Notes on 'COVID-19': That pandemic pitch of yours is way, way out there
In an alternate reality, Edward Riche imagines a coronavirus novel
From the reject pile:
Here are some notes on the manuscript for your novel COVID-19. Won't sugar-coat it, I did not much like this story.
First, that a new pandemic should originate in China and be caused by a never-before-seen virus that jumps to humans from another species is rather too predictable. This has happened before and has been steadily warned about by science for as long as we can remember.
Hasn't Bill Gates been banging this drum for the last decade? Haven't they made a couple of big movies with precisely that premise? That the virus in question originates from wildlife whose habitat we are destroying, also no surprise.
It is hard to believe that the world, in 2020, could be so unprepared for something so widely anticipated.
That the character of the president of the United States might be a malignant idiot isn't a stretch but we all felt that in this case you were laying it on a bit thick: stupid, corrupt, senile, sexual predator, compromised by Russian intelligence, with the symptoms of tertiary syphilis and addicted to speed? Further, supposing we accept this, it is too much to believe that such a character's failure to act on the pandemic would not be checked by other institutions.
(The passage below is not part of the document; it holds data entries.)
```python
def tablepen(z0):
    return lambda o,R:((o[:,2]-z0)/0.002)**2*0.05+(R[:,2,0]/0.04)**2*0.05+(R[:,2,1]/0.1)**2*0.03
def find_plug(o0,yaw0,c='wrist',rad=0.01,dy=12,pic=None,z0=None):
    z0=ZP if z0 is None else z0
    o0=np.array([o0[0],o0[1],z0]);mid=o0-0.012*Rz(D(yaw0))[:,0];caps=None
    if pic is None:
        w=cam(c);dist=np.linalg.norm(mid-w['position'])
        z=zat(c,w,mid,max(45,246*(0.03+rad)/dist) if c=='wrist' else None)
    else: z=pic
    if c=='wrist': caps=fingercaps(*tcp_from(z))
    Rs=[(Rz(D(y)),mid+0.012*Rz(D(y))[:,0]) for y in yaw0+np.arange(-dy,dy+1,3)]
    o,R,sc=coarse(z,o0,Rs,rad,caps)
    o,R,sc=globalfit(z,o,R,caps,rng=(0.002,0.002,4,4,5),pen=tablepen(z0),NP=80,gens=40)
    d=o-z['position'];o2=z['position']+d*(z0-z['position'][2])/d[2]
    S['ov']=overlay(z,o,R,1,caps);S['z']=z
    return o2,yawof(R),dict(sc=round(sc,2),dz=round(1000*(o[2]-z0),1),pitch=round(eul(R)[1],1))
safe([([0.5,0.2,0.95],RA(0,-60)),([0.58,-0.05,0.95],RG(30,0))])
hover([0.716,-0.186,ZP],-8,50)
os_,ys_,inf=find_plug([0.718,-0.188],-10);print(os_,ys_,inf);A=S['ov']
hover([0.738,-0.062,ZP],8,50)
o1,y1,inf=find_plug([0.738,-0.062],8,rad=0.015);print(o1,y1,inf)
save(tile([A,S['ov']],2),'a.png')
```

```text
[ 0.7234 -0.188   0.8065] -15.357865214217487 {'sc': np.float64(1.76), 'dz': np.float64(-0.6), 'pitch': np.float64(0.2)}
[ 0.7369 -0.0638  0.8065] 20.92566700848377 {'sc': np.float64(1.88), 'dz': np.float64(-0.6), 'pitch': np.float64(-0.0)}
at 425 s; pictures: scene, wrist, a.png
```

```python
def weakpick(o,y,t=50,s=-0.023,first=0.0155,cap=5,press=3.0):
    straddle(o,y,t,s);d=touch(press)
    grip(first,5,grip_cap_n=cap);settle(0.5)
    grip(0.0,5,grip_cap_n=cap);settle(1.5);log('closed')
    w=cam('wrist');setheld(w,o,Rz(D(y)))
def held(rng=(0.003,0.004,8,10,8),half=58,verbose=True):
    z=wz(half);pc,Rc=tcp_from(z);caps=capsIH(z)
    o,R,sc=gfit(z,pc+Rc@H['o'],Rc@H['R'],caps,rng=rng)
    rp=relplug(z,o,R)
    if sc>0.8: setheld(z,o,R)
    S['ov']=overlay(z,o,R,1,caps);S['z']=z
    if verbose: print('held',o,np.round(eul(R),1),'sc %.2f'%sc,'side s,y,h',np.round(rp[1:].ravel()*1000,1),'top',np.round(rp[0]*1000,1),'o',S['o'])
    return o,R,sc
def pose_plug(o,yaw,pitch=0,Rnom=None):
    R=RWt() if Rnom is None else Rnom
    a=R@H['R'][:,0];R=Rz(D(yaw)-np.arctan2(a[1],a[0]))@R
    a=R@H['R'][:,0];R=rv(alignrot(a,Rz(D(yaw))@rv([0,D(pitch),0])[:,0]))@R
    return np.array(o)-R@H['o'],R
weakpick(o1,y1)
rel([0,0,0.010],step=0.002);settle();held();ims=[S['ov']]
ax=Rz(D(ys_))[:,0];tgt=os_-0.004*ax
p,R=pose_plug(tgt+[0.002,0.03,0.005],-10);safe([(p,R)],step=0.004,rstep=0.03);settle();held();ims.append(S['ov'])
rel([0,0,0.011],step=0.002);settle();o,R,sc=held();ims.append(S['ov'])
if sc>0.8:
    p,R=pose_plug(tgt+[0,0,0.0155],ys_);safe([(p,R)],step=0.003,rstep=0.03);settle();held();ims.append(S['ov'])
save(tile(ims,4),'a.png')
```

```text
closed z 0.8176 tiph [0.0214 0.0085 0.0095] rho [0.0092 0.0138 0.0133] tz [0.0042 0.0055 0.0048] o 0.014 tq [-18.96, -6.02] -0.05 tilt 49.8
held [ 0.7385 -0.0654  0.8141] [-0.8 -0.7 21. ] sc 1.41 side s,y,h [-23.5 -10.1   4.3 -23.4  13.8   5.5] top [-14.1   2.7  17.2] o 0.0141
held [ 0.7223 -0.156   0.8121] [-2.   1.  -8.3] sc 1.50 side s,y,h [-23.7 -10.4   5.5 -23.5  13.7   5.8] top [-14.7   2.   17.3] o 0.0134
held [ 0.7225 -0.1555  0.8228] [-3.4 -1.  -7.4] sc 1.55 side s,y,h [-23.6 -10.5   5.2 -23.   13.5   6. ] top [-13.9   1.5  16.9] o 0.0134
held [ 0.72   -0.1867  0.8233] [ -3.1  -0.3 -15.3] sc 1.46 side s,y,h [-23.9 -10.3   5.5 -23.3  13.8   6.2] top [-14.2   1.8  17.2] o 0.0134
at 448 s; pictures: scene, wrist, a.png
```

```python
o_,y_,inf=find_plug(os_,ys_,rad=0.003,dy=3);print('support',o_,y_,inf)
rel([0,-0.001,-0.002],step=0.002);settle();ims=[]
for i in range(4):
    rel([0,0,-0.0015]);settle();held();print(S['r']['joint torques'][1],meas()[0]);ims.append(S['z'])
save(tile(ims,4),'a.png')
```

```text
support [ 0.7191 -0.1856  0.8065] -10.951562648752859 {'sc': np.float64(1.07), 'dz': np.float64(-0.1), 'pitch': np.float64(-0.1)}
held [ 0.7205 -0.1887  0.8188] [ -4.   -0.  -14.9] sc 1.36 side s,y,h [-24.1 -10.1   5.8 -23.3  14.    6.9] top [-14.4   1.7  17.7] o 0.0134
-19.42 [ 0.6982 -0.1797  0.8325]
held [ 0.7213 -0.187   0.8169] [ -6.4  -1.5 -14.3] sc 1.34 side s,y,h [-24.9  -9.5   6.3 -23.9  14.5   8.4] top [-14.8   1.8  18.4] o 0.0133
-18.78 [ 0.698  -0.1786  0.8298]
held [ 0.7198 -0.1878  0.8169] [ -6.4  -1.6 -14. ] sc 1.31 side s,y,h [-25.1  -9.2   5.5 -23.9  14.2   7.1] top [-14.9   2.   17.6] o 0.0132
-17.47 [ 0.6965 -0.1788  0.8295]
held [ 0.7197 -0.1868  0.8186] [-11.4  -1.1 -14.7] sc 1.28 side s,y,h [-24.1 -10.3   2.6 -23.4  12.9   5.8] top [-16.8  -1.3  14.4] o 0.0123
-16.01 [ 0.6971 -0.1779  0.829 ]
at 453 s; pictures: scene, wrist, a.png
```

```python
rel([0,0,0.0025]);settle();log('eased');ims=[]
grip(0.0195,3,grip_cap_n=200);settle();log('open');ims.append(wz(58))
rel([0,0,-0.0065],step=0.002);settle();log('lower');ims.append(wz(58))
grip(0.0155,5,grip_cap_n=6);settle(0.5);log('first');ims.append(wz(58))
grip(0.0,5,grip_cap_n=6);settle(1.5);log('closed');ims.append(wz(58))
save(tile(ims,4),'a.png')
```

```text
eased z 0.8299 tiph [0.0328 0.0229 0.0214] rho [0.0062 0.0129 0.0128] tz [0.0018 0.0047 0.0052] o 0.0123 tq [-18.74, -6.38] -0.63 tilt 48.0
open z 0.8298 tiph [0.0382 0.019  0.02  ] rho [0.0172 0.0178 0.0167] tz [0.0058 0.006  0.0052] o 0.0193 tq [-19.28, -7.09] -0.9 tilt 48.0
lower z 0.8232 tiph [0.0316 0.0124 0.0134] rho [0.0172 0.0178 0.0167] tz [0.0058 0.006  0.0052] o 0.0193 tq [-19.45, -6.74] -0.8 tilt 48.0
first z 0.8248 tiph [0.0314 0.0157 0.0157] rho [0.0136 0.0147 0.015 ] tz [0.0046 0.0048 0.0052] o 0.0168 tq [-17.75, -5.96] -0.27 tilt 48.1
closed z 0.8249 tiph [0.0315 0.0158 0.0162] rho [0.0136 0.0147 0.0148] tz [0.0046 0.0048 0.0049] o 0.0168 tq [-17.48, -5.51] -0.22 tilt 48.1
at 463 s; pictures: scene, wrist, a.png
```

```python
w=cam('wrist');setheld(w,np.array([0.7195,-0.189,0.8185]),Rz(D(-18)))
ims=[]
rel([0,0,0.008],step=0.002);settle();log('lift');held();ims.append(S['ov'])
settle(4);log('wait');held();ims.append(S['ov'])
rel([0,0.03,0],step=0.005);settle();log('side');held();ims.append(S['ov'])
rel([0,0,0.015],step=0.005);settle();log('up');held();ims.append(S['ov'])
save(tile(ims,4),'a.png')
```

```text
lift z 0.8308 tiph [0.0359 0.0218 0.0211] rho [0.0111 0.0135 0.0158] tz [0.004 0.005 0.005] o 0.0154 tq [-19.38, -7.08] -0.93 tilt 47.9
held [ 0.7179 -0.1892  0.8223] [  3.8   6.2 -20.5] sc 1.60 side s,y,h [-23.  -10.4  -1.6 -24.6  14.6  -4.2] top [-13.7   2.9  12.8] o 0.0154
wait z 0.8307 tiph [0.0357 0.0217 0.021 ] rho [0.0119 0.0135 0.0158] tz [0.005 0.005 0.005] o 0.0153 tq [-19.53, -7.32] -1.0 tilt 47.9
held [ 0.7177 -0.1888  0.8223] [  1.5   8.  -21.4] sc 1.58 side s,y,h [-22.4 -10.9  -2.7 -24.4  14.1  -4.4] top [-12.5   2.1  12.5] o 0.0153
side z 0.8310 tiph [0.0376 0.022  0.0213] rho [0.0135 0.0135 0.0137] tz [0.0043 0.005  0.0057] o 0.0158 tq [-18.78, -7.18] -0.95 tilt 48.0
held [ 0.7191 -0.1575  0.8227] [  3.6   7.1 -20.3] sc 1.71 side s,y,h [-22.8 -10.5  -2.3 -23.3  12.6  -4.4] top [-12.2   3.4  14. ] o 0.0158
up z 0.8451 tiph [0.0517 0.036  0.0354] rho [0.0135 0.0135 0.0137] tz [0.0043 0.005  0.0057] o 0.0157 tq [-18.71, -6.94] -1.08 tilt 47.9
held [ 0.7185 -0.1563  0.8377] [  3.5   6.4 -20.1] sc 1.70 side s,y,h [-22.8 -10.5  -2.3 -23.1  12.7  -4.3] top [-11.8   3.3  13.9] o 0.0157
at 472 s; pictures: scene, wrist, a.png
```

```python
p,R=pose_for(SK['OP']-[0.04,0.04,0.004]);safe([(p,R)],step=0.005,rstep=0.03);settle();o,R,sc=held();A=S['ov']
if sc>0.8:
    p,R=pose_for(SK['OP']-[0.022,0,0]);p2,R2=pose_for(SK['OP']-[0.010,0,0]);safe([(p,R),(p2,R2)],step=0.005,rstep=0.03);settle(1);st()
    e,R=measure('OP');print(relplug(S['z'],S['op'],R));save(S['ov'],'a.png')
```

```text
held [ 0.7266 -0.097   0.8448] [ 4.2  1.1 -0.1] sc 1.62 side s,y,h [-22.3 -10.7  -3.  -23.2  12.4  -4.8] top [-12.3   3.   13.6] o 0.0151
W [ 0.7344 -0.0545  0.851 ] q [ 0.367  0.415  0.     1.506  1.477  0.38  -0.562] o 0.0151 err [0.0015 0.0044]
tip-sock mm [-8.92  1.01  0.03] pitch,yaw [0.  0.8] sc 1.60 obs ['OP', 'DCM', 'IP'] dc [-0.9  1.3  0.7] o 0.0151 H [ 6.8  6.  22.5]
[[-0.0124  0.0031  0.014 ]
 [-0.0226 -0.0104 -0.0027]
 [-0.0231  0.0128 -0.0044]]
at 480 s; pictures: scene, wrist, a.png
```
Is everyone in the United States going to sit on their hands while some horror clown in the Oval Office lets the country burn?
You are talking about the United State of America, not some shithole country. And later in the story you have the Swedes bungling the response. None of this is plausible.
Some other things no one would believe
The socially distanced love scenes were hard to follow and are not sexy, merely weird.
Young people are stupid and reckless but they cannot be as completely witless as they are in this story.
Characters are quarantined in relative comfort and yet some seem to spontaneously go mad. I never understood this.
Having the Black, Latino and Indigenous characters suffer disproportionately from the disease is not ticking any "diversity" boxes, if that was your idea.
In earlier chapters a few people are wearing masks, in later chapters you describe more characters wearing them until nearly all the characters are in masks all the time.
Are people wearing masks or not? And comedy emerging from misunderstandings because one character can't make out what another is saying because they are masked grows tired fast. Everyone having to repeat themselves all the time doesn't work for me. (Though I should say the scene involving the holdup at the liquor store did come off genuinely funny stuff there.)
You call this an ending?
Perhaps my greatest issue with the COVID-19 manuscript is the ending, or lack thereof.
The story seems to be building to some conclusion where everyone dies and wild creatures reclaim the earth or there is the miraculous discovery of a vaccine by the protagonist but then we find ourselves on the final page with no resolution.
More specifically the vaccine storyline is all over the place. One moment we believe discovery is imminent, the next we are being told there might never be a vaccine and by the end we still don't know what is going to happen. The postmodern open-ended narrative is beloved by authors, but trust us: it is loathed by the general readership. People want to know how this ends.
I know the process has been a struggle for you, you have been working alone, in isolation, for months but we are going to pass on COVID-19.
We will look at anything else you have so long as it is nothing to do with policing or medicine. We are most interested in pure diversion with absolutely no connection to our current reality. If you have anything light and silly, and the frothier the better, or in the capes and magic hat fantasy we would love to see it.
We're all in this together … but not on this.